My approach to doing these types of questions is finding the derivative of the LHS and the RHS and finding the limit of that derivative as $n$ approaches infinity. So, for this question, it would be:
Let $f(x) = 2^n$ --> $f'(x) = 2^nlog(2)$
Let $g(x) = 10n^2$ --> $g'(x) = 20n$
But I don't know how to proceed from here using limits as $n$ goes to infinity. Any help would be appreciated!
On
define $$f(n)=2^n-10n^2$$ then we get $$f'(n)=2^n\ln(2)-20n$$ $$f''(n)=2^n(\ln(2))^2-20$$ can you proceed?
On
$$2^n=\exp(n\log(2))=\sum_{k\geq0}\frac{n^k\log^k(2)}{k!}$$
$$2^n-10n^2=1+n\log(2)+n^2\left(\frac{\log^2(2)}{2}-10\right)+n^3\frac{\log^3(2)}{6}+\sum_{k\geq4}\frac{n^k\log^k(2)}{k!}$$
So:
$$2^n-10n^2\geq1+n\log(2)+n^2\left(\frac{\log^2(2)}{2}-10\right)+n^3\frac{\log^3(2)}{6}=:f(n)$$
The coefficient of $n^2$ is less than $0$, but the coefficient of $n^3$ is greater than $0$.
For $a$,$b$,$c$,$d \geq0$: $\lim\limits_{x \to \infty}ax^3-bx^2+cx+d=\infty$, so $f(n)$ will be positive for large enough $n$. And since $2^n-10n^2\geq f(n)$, $2^n-10n^2$ will be also greater than $0$.
On
$$ 2^n > 10 n^2 \iff n\times log(2) > 1+2\times log(n)\iff $$
$$ n \times log(2) -2\times log(n)> 1\iff $$
$$n\ge10$$
On
My way of doing it would be
Let $f(x) = 2^x - 10x^2$ (which is continuous) then
$f'(x) = 2^x*\ln 2 - 20x$.
$f''(x) = 2^x*(\ln 2)^2 - 20$
$f'''(x) = 2^x *(\ln 2)^2 > 0;$ for all $x$.

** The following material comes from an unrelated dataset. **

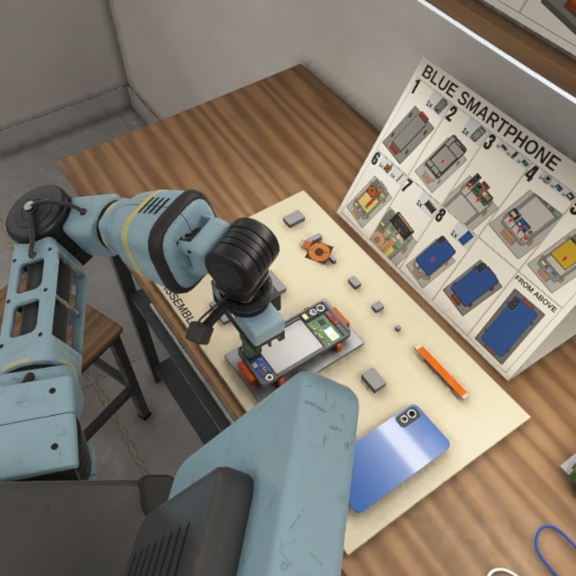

So $f''(x)$ is strictly increasing. If there is any $x_2$ where $f''(x_2) \ge 0$ then $f''(x) > 0$ for all $x > x_2$.
Which means $f'(x)$ is strictly increasing for all $x > x_2$. If there is an $x_1$ where $x_1 \ge x_2$ and $f'(x_1) > 0$ then $f'(x) > 0$ for all $x >x_1$.
Which means $f(x)$ is strictly increasing for all $x > x_1$. So if there is an $x_0$ and $x_0 \ge x_1$ and $f(x_0) > 0$ then $f(n)>0$ and $2^n > 10n^2$ for all $n > x_0$. Hence our result.
Now to find these $x_0,x_1,x_2$.... well, there is no need for accuracy.... we can be as crude as we like.
We want $2^x_2*(\ln 2)^2 > 20$, just let $x_2 > \log_2 (\frac {20}{(\ln 2)^2})$. No need for accuracy: $\frac 12 < \ln 2 < 1$; $\frac 14(\ln 2)^2<1$ so $20< \frac {20}{(\ln 2)^2}<80$ so $4=\log_2 16 < \log_2 20< \log_2 \frac {20}{(\ln 2)^2} < \log_2 80 < \log_2 128 = 7$ so let $x_2 = 7$.
We want $2^{x_1}*\ln 2 - 20x$ so... I dunno... $\ln 2 > \frac 23$ so $2^{8}\ln 2 - 160 > 256*2/3 - 160 > 170 - 160 = 10 > 0$ so $x_1 = 8$ will do.
Just need to find any $x_0 \ge 8$ so that $2^{x_0} \ge 10x_0^2$. $x_0 = 10$ will do as $2^{10} = 2014 > 1000 = 10*10^2$.
So that's it. For any $n \ge 10$ we have proven $2^n > 10*n^2$.
It's true for all $n\geq10$.
Indeed, $$f''(x)=2^x\ln^22-20>0$$ $$f'(x)=2^x\ln2-20x>0$$ and from here $f(x)>0$ for all $x>0$.